Das Floß von "Visionerski Transport"

"Visionarski Transport", das sind ein halbes Dutzend junger Künstler aus Deutschland und Serbien, Schriftsteller, Botaniker, Umweltforscher, Fotografen, Zuhörer und Geschichtenerzähler, die 2008 mit einem selbstgebauten Floß von Bosnien über Kroatien bis nach Belgrad in Serbien gefahren sind, um Land und Leute kennen zu lernen. Fünf Wochen waren sie unterwegs, haben angehalten, wo sie nette Menschen getroffen haben, die ihnen interessante Geschichten erzählten. "Das Land lernt man vielleicht nur in Ausschnitten kennen, aber Leute auf jeden Fall sehr viele und sehr intensiv", meint Nora Wicke, die dabei war auf dieser fünfhundert Kilometer langen Reise auf den Flüssen Vrbas und Save und ihre Eindrücke nun in ihrem Debütroman verarbeitet. "Die Begegnungen mit den Menschen da waren eigentlich die stärksten Eindrücke überhaupt. Und viele Teile meines Romans spielen jetzt auch in Bosnien und Serbien." Im Kunstraum D21 liest sie nun aus ihrem Werk.

Suche nach europäischer Identität

Ebenfalls mit von der Flusspartie war Franziska Wicke, die seit dieser Reise vor gut zwei Jahren sogar in der serbischen Hauptstadt Belgrad lebt und das Gastland Serbien mittlerweile ganz gut kennen gelernt hat. "Das Land war lange isoliert in Europa und viele Menschen da haben das als Ungerechtigkeit empfunden." Wirtschaftlich hat sich das kleine Land bis heute nicht von den Kriegen des vergangenen Jahrzehnts erholt, und vor allem die jungen Menschen leiden darunter. "Viele suchen bis heute nach einer Identität und meinen, dass es so nicht weitergehen kann", berichtet die Künstlerin.

20 Jahre "Leipzig liest"

Buchstand 'Junge Literatur' in der Moritzbastei (Foto: Ronny Arnold)

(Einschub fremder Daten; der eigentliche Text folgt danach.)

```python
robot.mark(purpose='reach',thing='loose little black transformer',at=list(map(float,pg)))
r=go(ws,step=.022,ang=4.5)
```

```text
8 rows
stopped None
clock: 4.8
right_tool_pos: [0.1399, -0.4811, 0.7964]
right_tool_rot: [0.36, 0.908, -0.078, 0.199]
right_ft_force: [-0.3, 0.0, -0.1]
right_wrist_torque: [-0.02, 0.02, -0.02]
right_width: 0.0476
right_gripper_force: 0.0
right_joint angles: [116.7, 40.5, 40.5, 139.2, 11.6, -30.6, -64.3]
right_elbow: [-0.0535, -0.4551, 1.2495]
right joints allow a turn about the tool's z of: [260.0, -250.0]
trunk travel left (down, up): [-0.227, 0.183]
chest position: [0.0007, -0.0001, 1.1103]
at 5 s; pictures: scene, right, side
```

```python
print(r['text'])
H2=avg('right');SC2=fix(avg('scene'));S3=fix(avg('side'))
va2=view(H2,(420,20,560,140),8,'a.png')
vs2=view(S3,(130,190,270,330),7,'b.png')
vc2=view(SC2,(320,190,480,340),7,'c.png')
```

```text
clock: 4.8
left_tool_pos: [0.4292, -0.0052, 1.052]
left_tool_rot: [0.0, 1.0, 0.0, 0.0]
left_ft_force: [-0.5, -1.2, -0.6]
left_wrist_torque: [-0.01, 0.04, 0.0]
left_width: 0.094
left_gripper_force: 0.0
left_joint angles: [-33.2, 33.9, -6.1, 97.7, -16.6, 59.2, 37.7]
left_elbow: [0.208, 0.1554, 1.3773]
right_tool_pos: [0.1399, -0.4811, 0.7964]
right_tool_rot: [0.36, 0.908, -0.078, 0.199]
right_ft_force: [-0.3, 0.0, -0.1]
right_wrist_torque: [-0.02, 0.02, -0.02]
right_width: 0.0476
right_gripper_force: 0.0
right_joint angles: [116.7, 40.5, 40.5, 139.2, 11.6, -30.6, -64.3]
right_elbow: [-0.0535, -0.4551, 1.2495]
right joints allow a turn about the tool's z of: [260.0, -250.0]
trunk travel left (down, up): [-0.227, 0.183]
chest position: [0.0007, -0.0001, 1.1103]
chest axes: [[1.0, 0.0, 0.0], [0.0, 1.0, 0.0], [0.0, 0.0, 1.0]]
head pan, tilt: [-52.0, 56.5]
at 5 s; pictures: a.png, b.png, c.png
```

Bücher stehen derzeit in Leipzig im Mittelpunkt

Die Lesung und Performance von "Visionerski Transport" ist nur eine von über 2000 Veranstaltungen an mehr als 300 Leseorten in der gesamten Leipziger Innenstadt. Sie alle gehören zum beliebten Lesefest "Leipzig liest", das in diesem Jahr zum 20. Mal parallel zur Messe stattfindet. Für Claudius Nießen, den Geschäftsführer des Deutschen Literaturinstituts in Leipzig, ist dieser Lesemarathon eine einmalige Erfolgsgeschichte. "Es ist ein unbedingtes Alleinstellungsmerkmal für die Leipziger Buchmesse und das wirkt sogar wirtschaftlich weit in die Region hinein", schwärmt der Mann, der auch die "Lange Leipziger Lesenacht" organisiert, bei der über 50 junge Autoren gut vier Stunden lang im Studentenkeller Moritzbastei ihre neuesten Werke vorstellen. Gelesen wird auf vier verschiedenen Bühnen, über 1000 Besucher drängeln sich dafür immer wieder durch die Kellergänge der alten Moritzbastei. Seit mittlerweile sechs Jahren ist die "Lange Leipziger Lesenacht" ein Erfolgsgarant und wichtiger Bestandteil von "Leipzig liest".